To use logging in your application, you need to change your context class to inherit from AuditDbContext
instead of DbContext
, as shown below.
public class BookStore : AuditDbContext
{
protected override void OnConfiguring(DbContextOptionsBuilder optionsBuilder)
{
optionsBuilder.UseSqlServer(@"Data Source=(localdb)\ProjectsV13;Initial Catalog=BookStoreDb;");
}
public DbSet<Author> Authors { get; set; }
public DbSet<Book> Books { get; set; }
}
Now we need to use data annotations to decorate the context class with the AuditDbContext
attribute as shown below.
[AuditDbContext(Mode = AuditOptionMode.OptOut, IncludeEntityObjects = true, AuditEventType = "{BookStoreDb}_{BookStore}")]
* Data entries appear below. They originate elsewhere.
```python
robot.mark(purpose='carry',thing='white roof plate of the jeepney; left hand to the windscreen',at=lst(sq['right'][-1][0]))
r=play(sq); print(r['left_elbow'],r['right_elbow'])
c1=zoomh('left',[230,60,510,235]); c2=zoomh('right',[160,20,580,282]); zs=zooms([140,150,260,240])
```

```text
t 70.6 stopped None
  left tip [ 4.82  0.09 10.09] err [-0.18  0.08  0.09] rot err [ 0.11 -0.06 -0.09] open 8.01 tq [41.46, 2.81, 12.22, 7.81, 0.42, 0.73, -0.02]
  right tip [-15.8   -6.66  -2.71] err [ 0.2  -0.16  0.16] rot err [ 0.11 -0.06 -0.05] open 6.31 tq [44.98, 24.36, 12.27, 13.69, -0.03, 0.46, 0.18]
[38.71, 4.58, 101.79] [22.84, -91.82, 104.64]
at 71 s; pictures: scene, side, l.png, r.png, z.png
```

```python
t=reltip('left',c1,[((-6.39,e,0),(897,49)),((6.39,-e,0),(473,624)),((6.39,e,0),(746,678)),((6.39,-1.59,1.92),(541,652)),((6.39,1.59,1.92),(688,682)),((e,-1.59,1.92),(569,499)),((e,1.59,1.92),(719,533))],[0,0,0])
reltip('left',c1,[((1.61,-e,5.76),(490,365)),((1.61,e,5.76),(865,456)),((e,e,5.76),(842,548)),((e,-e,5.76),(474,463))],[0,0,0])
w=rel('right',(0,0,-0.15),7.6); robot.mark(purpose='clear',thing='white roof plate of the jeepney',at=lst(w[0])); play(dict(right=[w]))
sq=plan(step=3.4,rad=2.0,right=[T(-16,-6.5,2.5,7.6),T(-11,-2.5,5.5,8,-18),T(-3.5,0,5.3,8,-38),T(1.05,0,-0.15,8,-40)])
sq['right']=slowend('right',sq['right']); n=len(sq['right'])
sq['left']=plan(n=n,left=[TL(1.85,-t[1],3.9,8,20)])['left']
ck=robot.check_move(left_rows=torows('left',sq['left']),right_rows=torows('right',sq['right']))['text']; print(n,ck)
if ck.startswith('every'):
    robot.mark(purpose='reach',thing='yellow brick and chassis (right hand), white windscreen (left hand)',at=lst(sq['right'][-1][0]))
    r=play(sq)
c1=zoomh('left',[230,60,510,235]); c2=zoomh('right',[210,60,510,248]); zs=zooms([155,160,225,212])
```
public class BookStore : AuditDbContext
{
protected override void OnConfiguring(DbContextOptionsBuilder optionsBuilder)
{
optionsBuilder.UseSqlServer(@"Data Source=(localdb)\ProjectsV13;Initial Catalog=BookStoreDb;");
}
public DbSet<Author> Authors { get; set; }
public DbSet<Book> Books { get; set; }
}
The following example logs an insert operation in the json format.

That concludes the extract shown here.